Hope that clarified your questions. Closing this for now, feel free to reopen if you still have questions.

jaeniale-fd commented 4 years ago

Thank you very much, that works like a charm now. Before i closes this topic i have a few more questions. @mbohlkeschneider i cannot reopen the issue if it has not been closed by myself, so i tag you here as you could hopefully answer my last questions.

About DeepAREstimator parameters: Does frequency only refer to the gap between two datapoints e.g. "D" or "H", or does it refer to the timeframe we see a pattern repeat, e.g. "7D". When i have a series of data points where 10 days lay in between, do i specify "10D" or "D"? How do i determine the value for the context_length parameter? Do i do this with grid search?

About the backtest (make_evaluation_prediction): The documentation says:

  • Removes the final window of length prediction_length of the dataset.test that we want to predict
  • The estimator uses the remaining data to predict (in the form of sample paths) the “future” window that was just removed

Does that mean it predicts my prediction_length at num_samples different random points in my test set to evaluate the model?

About Evaluator() It has a parameter "seasonality". I could not find any further information in the documentation. How do i determine the best value for this parameter, and what does it actually mean in regards to my dataset?

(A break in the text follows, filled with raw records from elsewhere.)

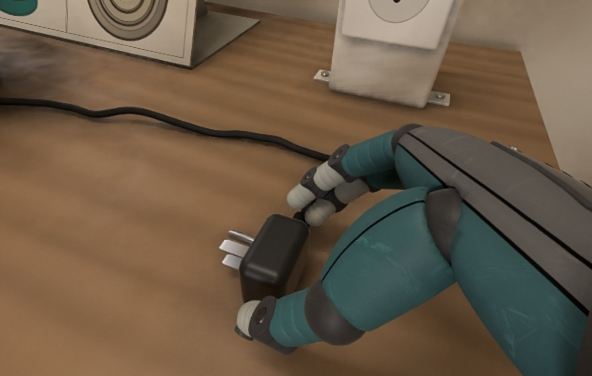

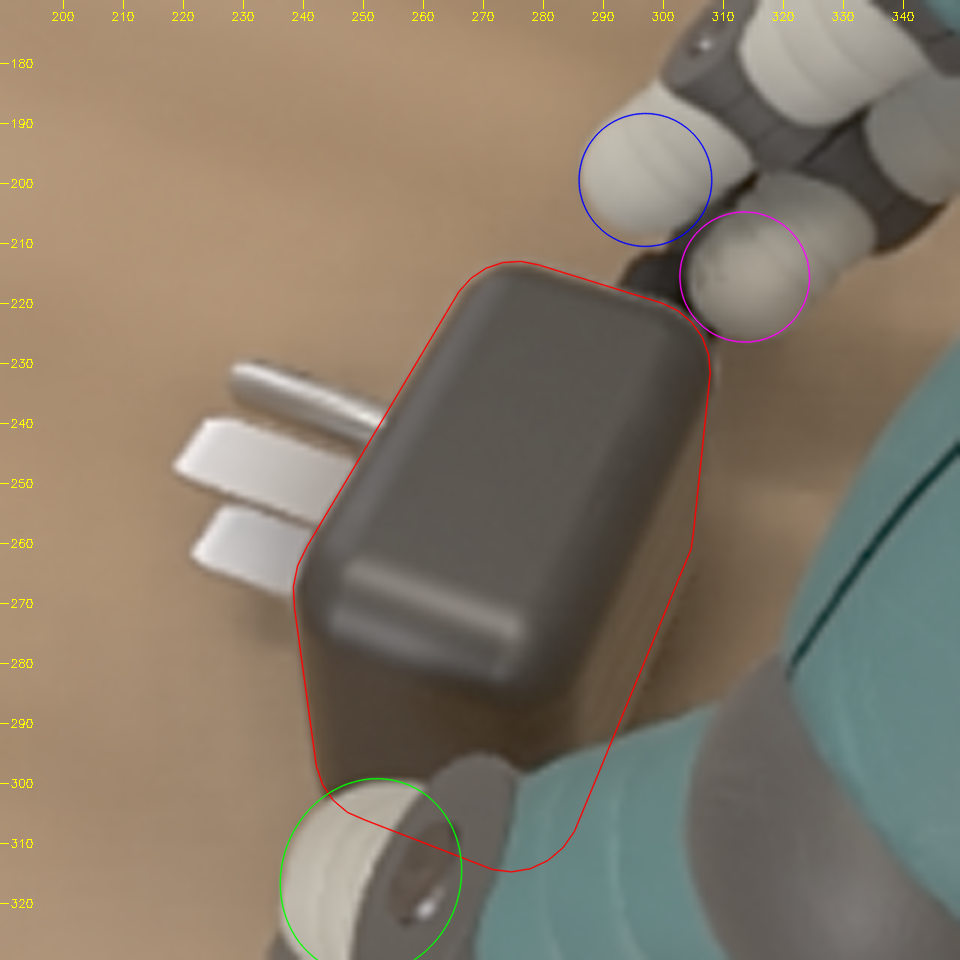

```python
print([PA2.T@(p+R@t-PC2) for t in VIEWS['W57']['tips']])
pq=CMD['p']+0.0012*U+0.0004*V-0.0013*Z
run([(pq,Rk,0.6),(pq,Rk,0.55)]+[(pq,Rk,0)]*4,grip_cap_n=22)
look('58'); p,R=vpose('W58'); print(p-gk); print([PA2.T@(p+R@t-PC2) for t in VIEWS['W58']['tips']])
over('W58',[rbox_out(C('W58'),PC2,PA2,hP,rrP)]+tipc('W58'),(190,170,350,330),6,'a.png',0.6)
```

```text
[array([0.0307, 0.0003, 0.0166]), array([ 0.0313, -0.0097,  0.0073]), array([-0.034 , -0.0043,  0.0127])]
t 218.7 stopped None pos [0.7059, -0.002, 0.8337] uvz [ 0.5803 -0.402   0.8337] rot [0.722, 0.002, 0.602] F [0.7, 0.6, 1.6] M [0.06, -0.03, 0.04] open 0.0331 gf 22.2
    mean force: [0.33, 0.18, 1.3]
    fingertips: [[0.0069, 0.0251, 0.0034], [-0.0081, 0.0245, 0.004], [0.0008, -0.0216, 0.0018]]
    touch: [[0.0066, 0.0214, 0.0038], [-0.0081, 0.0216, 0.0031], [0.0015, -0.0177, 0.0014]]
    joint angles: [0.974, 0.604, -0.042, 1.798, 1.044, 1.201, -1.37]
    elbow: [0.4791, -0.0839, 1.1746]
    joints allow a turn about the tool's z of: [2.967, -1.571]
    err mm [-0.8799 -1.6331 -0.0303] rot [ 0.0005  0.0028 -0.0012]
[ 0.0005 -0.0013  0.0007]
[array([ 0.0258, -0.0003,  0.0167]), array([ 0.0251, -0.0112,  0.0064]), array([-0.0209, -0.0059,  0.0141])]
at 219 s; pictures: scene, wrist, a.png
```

About feature importance: Is there anything implemented, that shows me how important which of my exogenous variables is?

About my specific hourly data problem: Since i actually have hourly data from 8am to 8pm, i think it is a total waste to look model each hour individually as daily data because i lose the influence of the previous hours. So what i did it i set my DeepAREstimator frequency to "H" and prediction length to 360 (15days x 24hours). Then i set the context length to 744 (31days x 4hours) because i want it to look at the last 312 days. I created a feature called store closed. The network should learn itself, that if that feature is 1, the sales are 0 as well, right?

It runs through, and the results make sense, i just want to know if i forgot something, that i did not think of.

Thanks in advance, Alex

janrth commented 3 years ago

If i have this:

 'feat_dynamic_real': [df.feature_1, df.feature_2, df.feature_3]

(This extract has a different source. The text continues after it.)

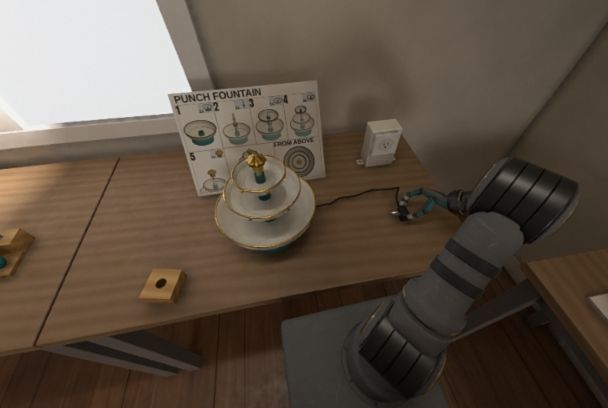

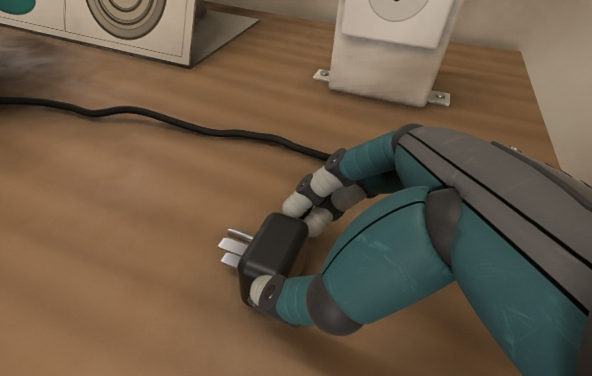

it means I have one target and 3 features, right (because you are selecting columns).

How would I be able to have multiple time-series for targets and many features. Because then my array would have a third dimension, right? And for some reason the estimator is complaining about this:

  Array 'feat_dynamic_real' has bad shape - expected 2 dimensions, got 3.

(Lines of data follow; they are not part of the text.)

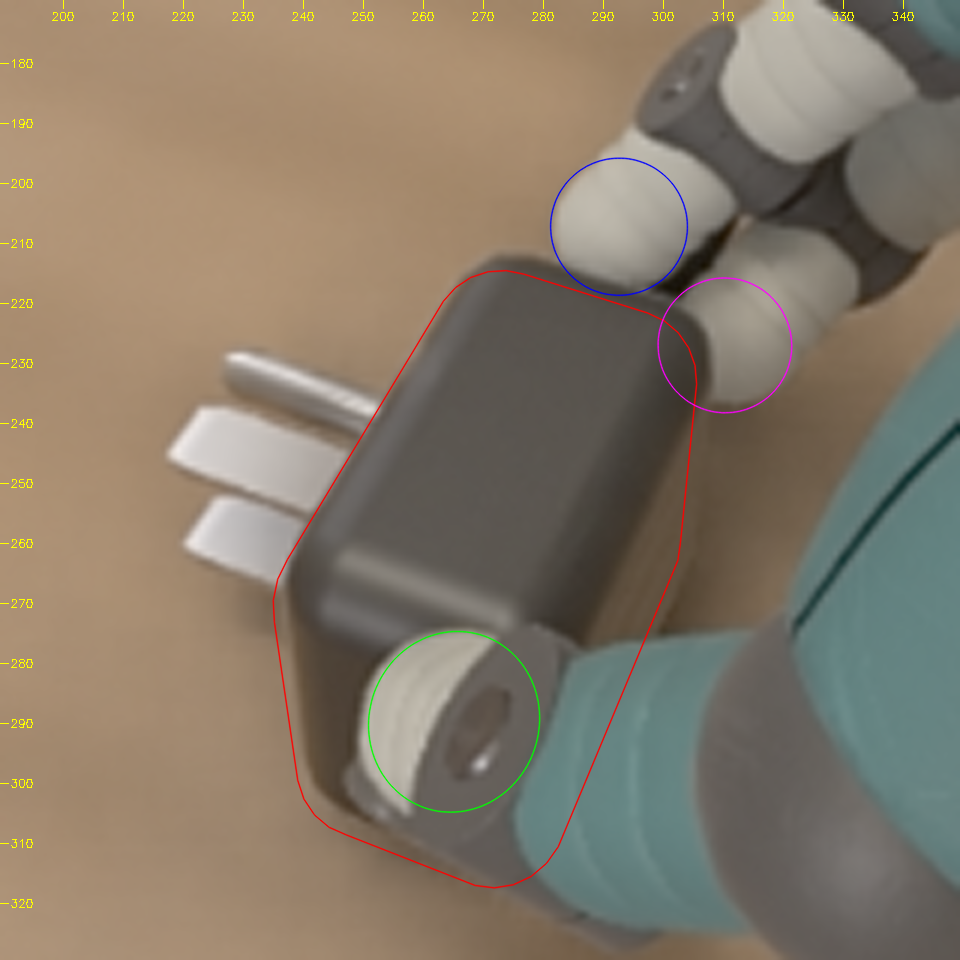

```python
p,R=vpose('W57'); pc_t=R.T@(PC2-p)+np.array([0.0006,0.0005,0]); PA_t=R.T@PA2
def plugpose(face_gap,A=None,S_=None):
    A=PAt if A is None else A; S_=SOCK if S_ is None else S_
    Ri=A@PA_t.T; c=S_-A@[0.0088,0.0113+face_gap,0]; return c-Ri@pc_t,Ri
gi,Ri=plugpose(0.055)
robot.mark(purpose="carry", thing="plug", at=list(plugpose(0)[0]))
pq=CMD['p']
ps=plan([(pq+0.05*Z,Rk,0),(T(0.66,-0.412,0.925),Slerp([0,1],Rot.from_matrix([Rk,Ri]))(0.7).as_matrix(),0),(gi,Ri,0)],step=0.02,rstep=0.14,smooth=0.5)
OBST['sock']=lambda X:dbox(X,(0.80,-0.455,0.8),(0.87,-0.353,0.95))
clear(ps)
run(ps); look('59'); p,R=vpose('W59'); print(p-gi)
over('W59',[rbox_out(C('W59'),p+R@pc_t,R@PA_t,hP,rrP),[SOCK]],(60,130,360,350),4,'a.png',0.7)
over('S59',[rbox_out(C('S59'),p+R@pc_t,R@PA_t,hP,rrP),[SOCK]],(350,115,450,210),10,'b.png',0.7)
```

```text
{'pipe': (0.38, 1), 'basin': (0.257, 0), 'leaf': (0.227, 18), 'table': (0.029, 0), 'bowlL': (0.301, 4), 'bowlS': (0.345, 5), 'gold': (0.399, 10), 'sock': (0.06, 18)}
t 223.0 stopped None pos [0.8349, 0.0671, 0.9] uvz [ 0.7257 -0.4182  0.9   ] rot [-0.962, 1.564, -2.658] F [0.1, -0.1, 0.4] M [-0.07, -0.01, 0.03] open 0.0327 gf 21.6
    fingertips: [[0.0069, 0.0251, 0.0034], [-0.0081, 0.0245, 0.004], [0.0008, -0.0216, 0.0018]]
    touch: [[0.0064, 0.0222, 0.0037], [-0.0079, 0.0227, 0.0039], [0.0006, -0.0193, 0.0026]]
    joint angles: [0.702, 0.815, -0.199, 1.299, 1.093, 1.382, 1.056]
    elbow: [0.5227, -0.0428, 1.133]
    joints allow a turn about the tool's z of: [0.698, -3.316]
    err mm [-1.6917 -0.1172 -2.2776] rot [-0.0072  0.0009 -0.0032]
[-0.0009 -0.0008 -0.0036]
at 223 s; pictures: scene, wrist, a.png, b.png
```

How would you make that work?

shalinijaiswalsj09 commented 1 year ago

if for future prediction using gluonts:

training_data = ListDataset([{"start": df_train.index[0], "target": df_train.target[:pd.to_datetime('2022-05-31')],
      'feat_dynamic_real': [df_train.feature1[:pd.to_datetime('2022-05-31')],
                            finaldf_train.feature2[:pd.to_datetime('2022-05-31')],
                            finaldf_train.feature3[:pd.to_datetime('2022-05-31')]],
        'feat_dynamic_cat': [finaldf_train.feature4[:pd.to_datetime('2022-05-31')],
                            finaldf_train.feature5[:pd.to_datetime('2022-05-31')],
                             finaldf_train.feature6[:pd.to_datetime('2022-05-31')],
                             finaldf_train.feature7[:pd.to_datetime('2022-05-31')]]
      }],
    freq="d"
    )

what will be the format of test data when future target variable is unknown:

test_data = ListDataset(
            [
                {"start": pred_set.index[0],
                "target": ,
                'feat_dynamic_real': [pred_set.feature1,
                            pred_set.feature2,
                            pred_set.feature3,
                'feat_dynamic_cat': [pred_set.feature4,
                            pred_set.feature5,
                            pred_set.feature6,
                            pred_set.feature7]
                }
            ],
            freq="d"
        )

and defined estimator format is:

estimator =  DeepAREstimator(freq="d",
                            prediction_length=1
                            , context_length=7,
                            trainer=Trainer(epochs=1), use_feat_dynamic_real=True)

Is there any issue with defined components?